Chapter 5 Francois #2

That realization jarred me. My entire world had shifted, and maybe nothing illustrated that better than this exact moment. Everything I knew had changed. Nothing was the same. Not even me.

I sat on the chaise as I waited, until a shadow loomed over me.

“Come.” The voice was deep and resonant, but it belonged to a young vampire. I hadn’t seen him before, but he was dressed the same as the guards from earlier.

It seemed the Ancients were very security conscious.

I sighed and stood. Showtime. I followed the vampire through hallways as familiar as my own face. Mon Dieu…I’d played in this house probably even before this guy was born the first time, let alone when he was turned, and now here he was presuming to show me the way to our destination.

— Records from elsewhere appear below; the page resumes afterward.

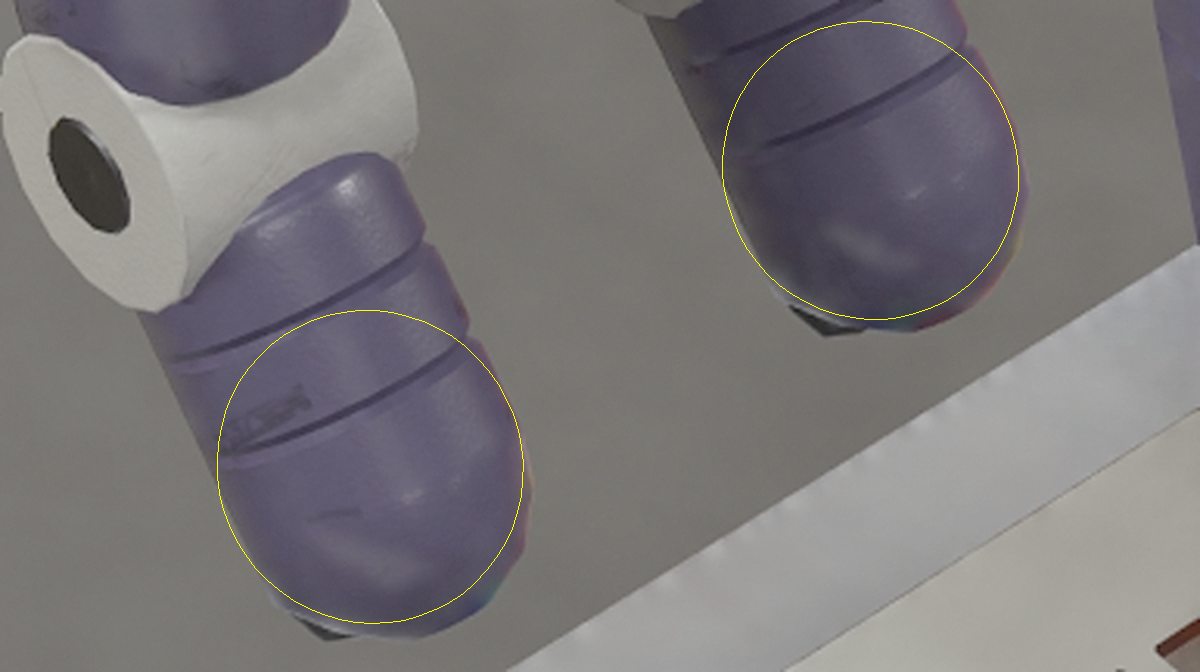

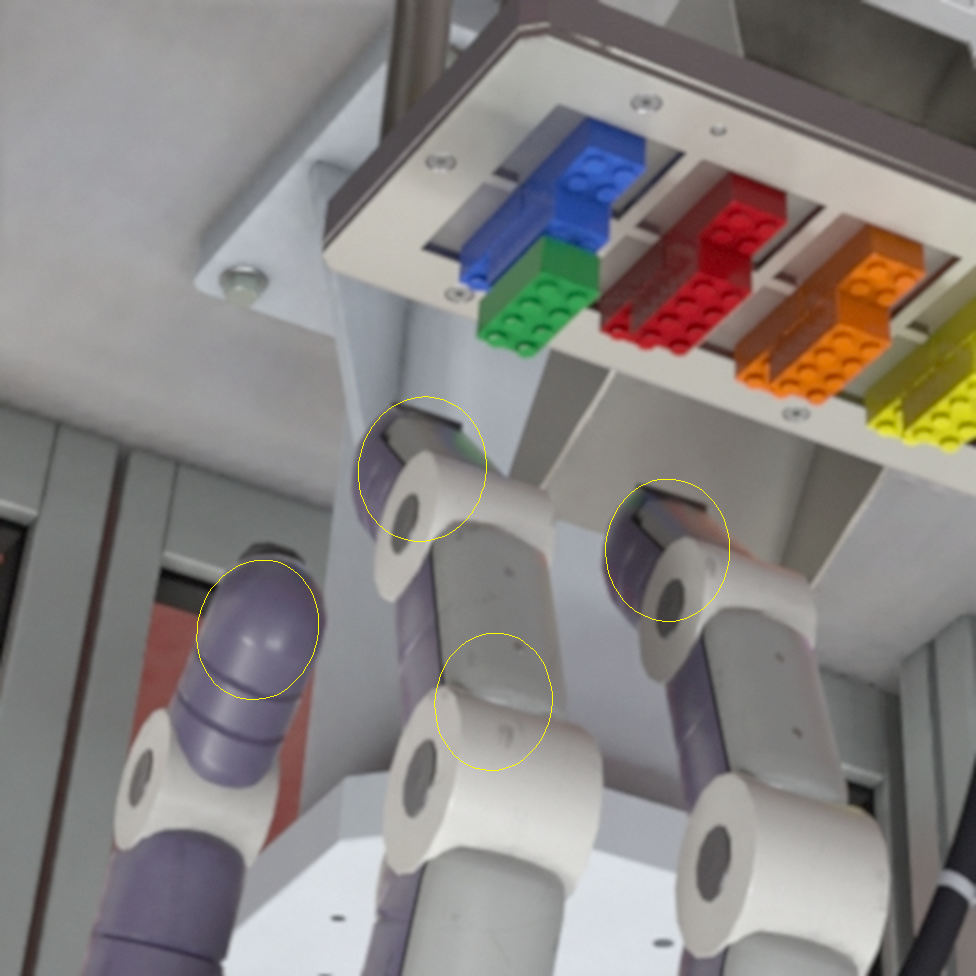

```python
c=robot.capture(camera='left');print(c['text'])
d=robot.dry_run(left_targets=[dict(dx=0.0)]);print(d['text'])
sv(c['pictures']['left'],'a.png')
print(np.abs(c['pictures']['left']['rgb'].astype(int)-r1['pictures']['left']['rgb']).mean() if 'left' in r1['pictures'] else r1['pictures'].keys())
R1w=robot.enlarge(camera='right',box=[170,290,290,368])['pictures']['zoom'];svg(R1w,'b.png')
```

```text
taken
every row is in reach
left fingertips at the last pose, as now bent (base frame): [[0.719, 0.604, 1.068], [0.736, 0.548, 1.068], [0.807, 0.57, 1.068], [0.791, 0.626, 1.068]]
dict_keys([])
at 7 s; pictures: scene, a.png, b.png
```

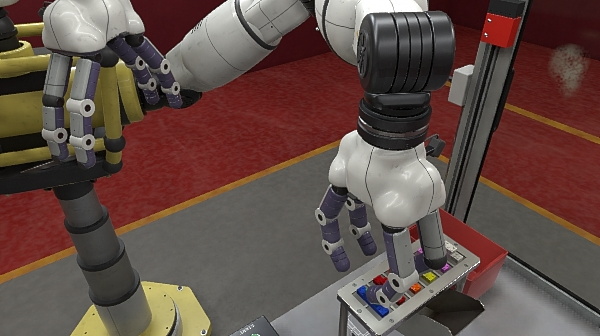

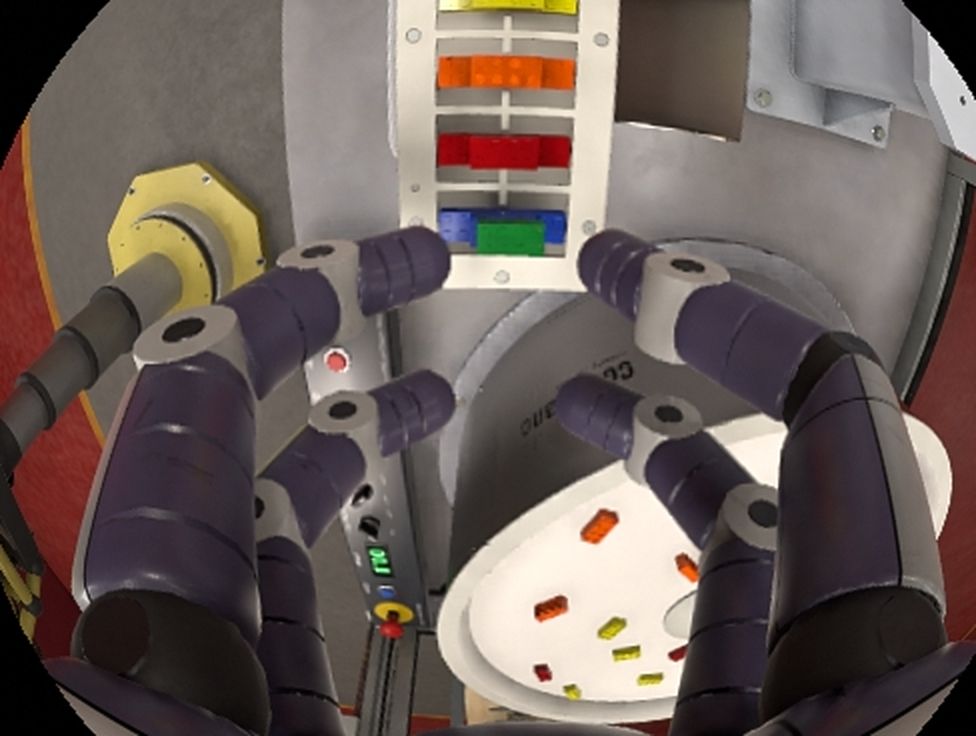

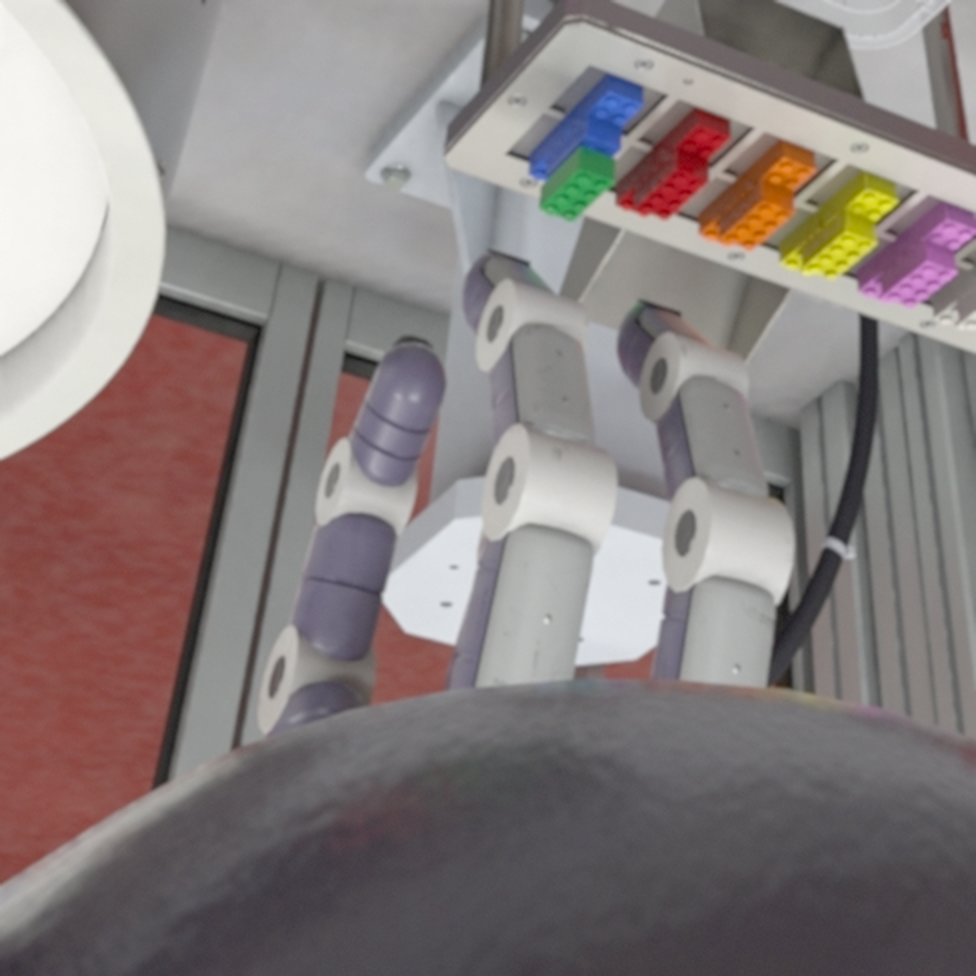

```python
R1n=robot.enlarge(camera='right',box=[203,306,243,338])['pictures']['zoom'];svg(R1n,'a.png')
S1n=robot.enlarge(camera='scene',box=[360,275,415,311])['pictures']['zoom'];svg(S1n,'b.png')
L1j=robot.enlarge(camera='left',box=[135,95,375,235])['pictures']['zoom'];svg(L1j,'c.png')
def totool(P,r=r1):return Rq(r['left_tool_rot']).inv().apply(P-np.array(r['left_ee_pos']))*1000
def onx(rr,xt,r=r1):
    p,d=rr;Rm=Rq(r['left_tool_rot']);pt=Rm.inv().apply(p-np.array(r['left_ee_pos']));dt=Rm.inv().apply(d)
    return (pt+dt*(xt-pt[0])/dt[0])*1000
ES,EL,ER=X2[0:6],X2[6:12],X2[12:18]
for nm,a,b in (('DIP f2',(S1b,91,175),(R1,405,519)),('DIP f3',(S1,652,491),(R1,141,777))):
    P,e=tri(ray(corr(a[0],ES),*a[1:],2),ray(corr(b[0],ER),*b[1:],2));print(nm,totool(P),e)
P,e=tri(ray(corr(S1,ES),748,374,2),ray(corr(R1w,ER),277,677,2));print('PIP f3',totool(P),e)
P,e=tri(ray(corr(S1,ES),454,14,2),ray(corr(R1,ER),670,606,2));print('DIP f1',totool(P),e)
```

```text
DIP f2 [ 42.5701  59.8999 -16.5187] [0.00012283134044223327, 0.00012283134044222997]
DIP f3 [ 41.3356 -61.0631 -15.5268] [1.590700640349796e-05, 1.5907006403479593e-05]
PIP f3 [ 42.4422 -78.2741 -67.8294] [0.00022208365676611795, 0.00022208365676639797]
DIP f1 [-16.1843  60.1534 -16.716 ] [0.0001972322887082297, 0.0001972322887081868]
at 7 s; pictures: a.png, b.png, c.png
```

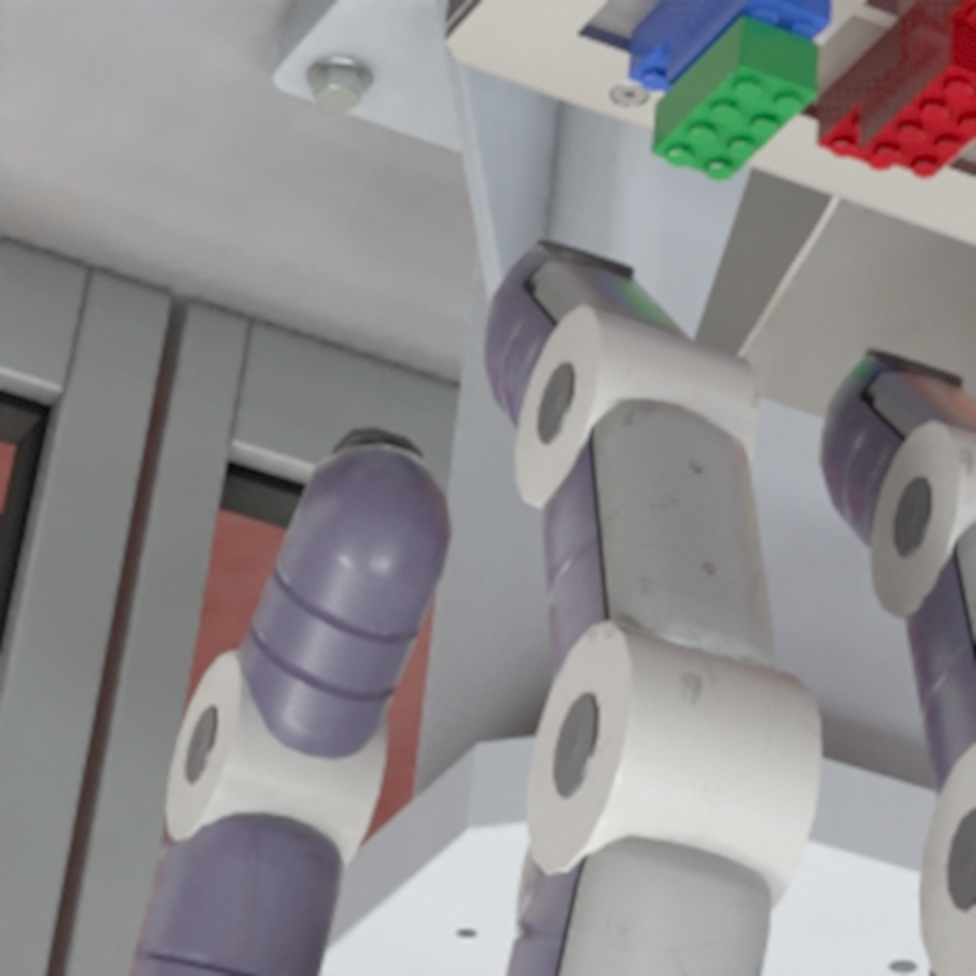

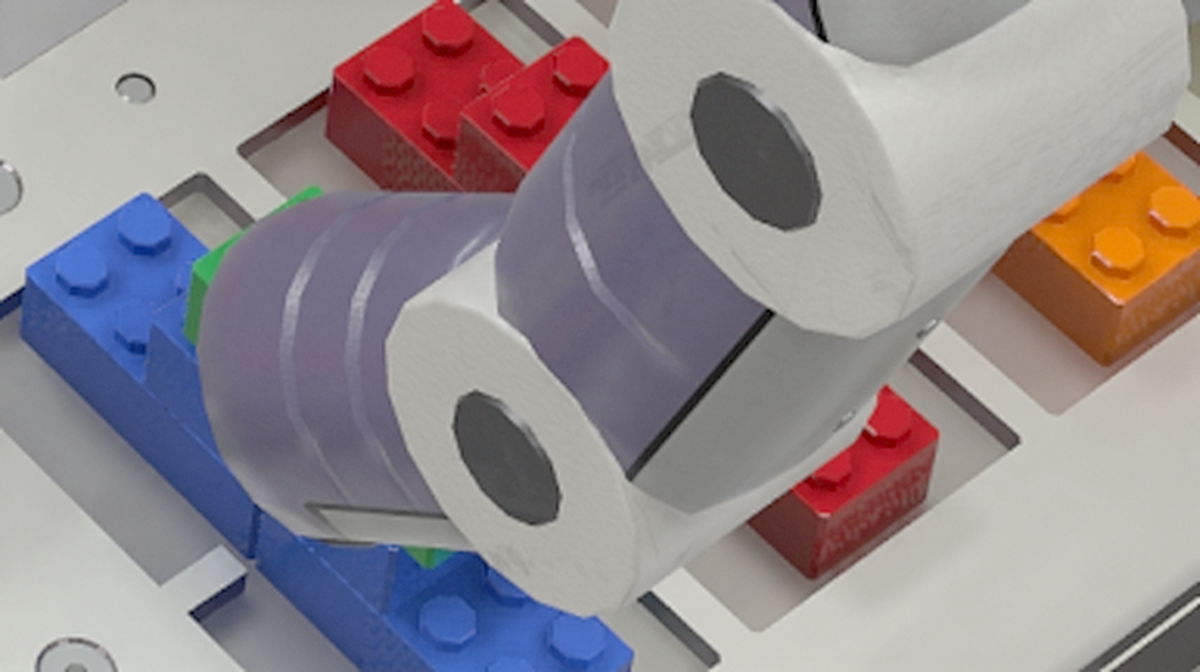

The dining room, of course. The house had barely changed during my latest stay here. Part of me was relieved the Ancients hadn’t ripped through and changed anything, but the other part of me was merely amused.

Of course they hadn’t changed anything. If Clémence was right, and Father had been one of them, they probably all had similar tastes. I grinned. Taste was such a subjective concept. I’d only modernized one room in this house, but I’d had plans for more.

My nose twitched. It had been a long time since I’d smelled food in these halls. And it was interesting, because that suggested this dinner wasn’t vampires only, although how humans factored into the interest of the Ancients, I couldn’t say.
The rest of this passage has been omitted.